Professor John Ikerd has traveled through 16 states and three provinces of Canada listening to both sides of an argument. Though the communities and companies involved vary, the promises and the results are the same.
“The agribusiness corporations promote CAFOs as a logical rural economic development strategy, as the future of animal agriculture and the only means of maintaining a viable agriculture sector in rural communities,” Ikerd said.
They offer many things rural communities want to hear. They talk about the money that will be spent during the construction of a new facility, the jobs it will create, the tax revenues it will generate. They say grain prices will be higher and grocery bills will be lower. What small town wouldn’t dream of having one of these money-making facilities?  

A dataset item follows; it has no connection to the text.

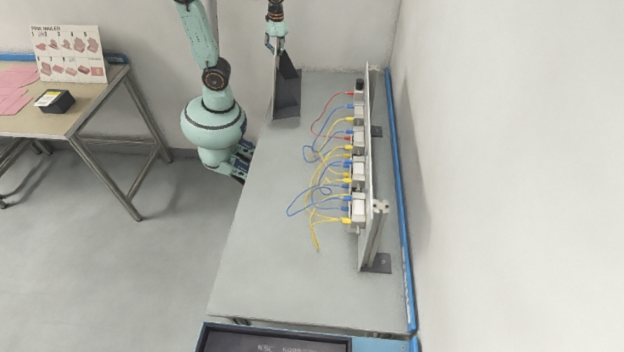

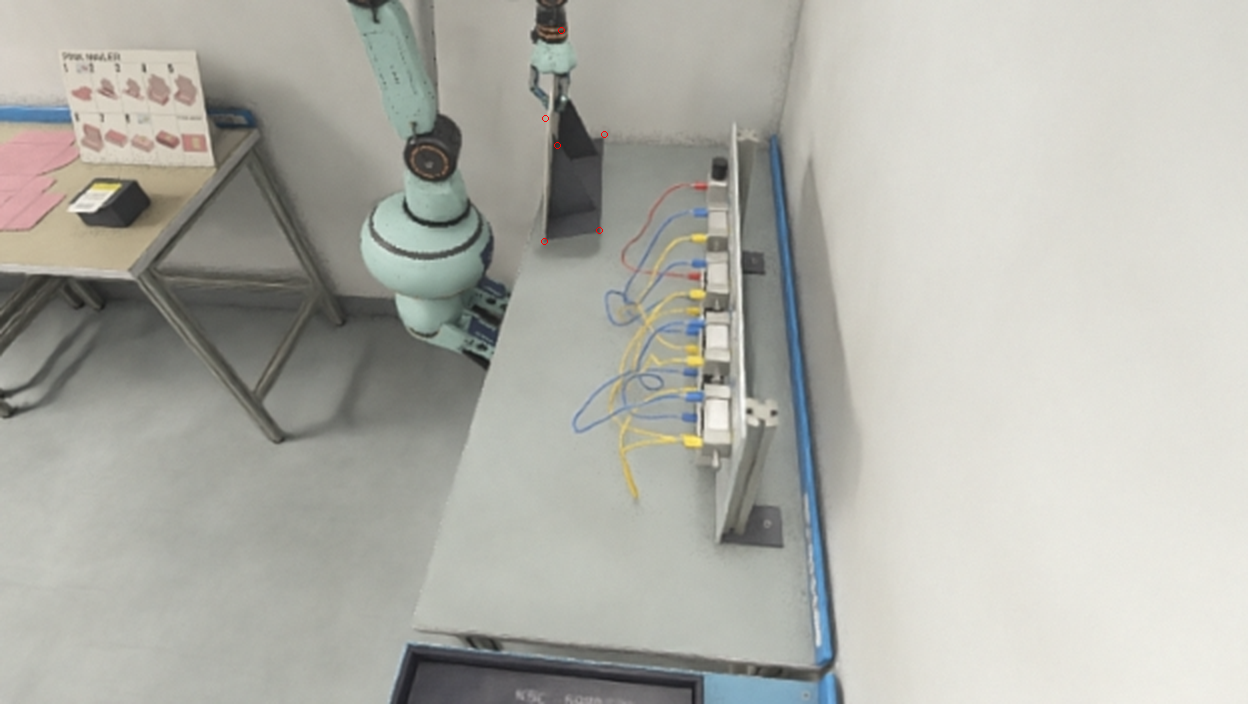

But when the building starts, often the dreaming ends. It isn’t a local crew doing the construction, the neighborhood hardware store didn’t sell them the materials, and the nearest feed store never gets an order for feed, and most of the new jobs go to people from outside the community.  
Research done by Dr. Ikerd proves this theory. For example, look to the hog industry in Missouri. “Corporate contract operations create a net loss of employment. While creating 9 jobs for every 12,000 hogs produced, corporate contract operations displace 28 independent family hog farmers,” he said.  

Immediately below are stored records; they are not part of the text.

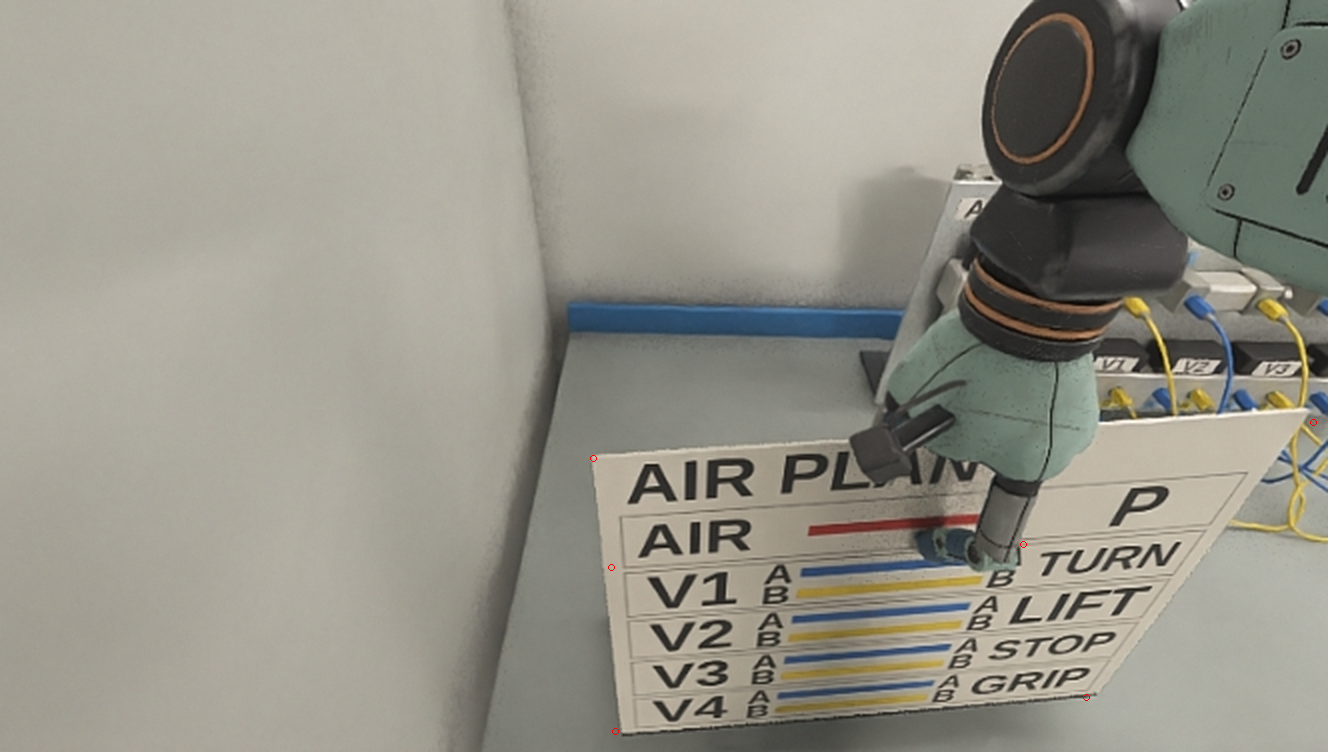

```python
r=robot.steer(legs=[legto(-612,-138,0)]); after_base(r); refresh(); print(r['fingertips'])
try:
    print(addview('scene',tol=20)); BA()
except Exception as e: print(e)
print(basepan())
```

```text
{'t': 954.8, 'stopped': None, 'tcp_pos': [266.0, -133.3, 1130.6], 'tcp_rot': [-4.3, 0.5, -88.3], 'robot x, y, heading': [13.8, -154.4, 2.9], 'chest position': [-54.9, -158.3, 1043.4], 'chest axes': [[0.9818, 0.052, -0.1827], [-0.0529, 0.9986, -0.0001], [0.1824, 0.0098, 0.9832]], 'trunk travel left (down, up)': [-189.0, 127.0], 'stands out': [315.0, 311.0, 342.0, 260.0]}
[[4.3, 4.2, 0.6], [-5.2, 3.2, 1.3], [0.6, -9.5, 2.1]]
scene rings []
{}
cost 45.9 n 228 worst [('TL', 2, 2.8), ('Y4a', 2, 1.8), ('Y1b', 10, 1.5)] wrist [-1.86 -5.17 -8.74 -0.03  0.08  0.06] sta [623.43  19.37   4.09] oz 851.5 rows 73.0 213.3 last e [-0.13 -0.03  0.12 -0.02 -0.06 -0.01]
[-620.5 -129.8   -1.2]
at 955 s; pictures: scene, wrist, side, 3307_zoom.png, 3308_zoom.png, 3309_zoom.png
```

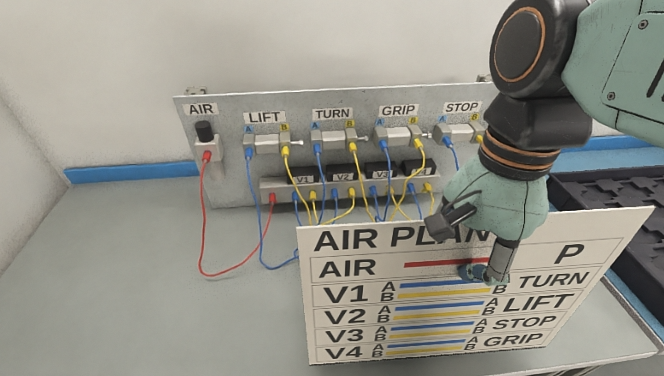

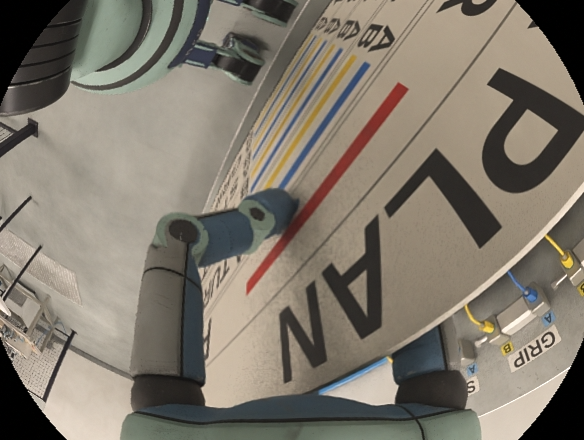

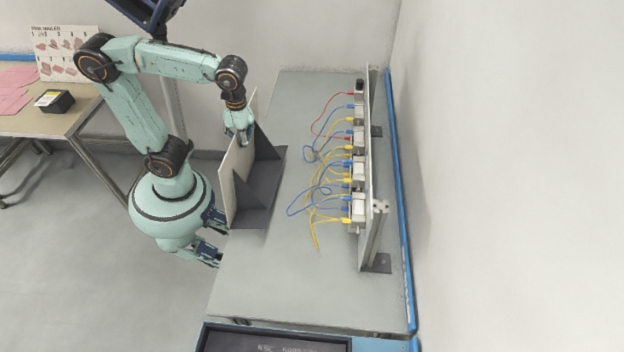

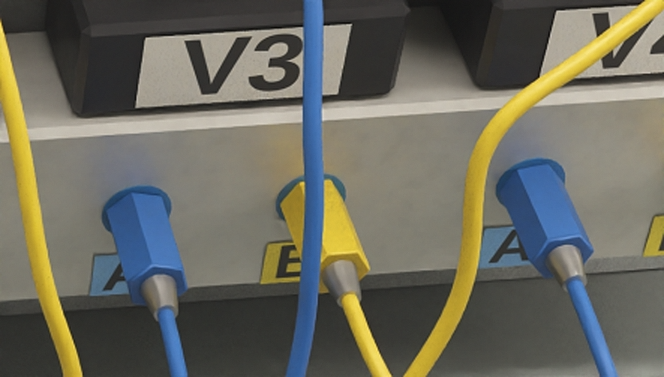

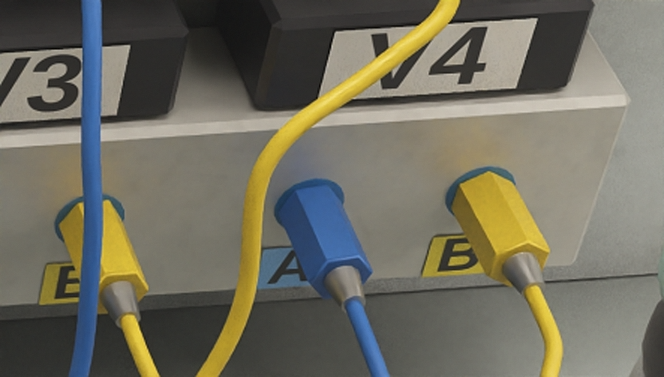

Despite these facts, some see this mass production version of agriculture as the only way to feed the world’s growing population. Information found by the Missouri Rural Crisis Center shows otherwise. CAFOs are a relatively new idea, yet Missouri farmers produce the same number of hogs as they did 15 years ago.  
However, they found several things had changed. In the last 20 years, the price consumers pay for pork has increased 64 percent, though the hog producers’ share of the profit has dropped 39 percent. This pair of statistics does not help a struggling rural economy, but it gets worse. The 2.8 million hogs Missouri produces annually used to be raised on 19,000 farms, now there are only 2,000.  

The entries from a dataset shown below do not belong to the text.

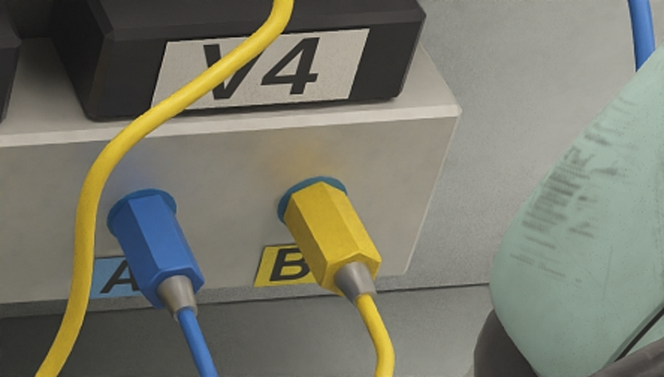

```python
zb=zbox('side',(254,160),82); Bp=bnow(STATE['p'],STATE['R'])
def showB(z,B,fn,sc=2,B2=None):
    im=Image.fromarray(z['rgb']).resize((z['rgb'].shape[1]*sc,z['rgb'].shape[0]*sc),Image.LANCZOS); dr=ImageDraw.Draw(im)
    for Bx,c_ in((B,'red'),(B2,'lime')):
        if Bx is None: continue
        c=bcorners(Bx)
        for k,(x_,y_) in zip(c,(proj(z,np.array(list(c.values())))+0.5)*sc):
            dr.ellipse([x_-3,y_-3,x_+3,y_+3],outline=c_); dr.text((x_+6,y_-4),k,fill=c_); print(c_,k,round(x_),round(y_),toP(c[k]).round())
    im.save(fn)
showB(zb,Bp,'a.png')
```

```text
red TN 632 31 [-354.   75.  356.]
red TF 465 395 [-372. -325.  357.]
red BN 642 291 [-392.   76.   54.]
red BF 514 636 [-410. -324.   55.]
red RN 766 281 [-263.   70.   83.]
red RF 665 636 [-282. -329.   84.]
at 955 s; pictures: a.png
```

As farms vanish, so do the families that own and operate them. As farm families vanish, so do the rural communities they used to be a part of. Once this cycle begins, it is hard to stop. Ikerd points out that when the situation gets bad enough, “Rural parents routinely advise their children to go away to college and get a good education so they won’t have to return to the rural community or the farm to live.”  
Farm families are a valuable resource, and they must be protected, Ikerd attests. They build their homes and build their lives on a piece of land they can call their own. They go to the nearest town to buy food for their children and their livestock. When they go to town and spend their hard earned money, they are doing more than buying provisions; they are investing in the future.  
As Ikerd's research has shown, there are just some things you can’t put a price on.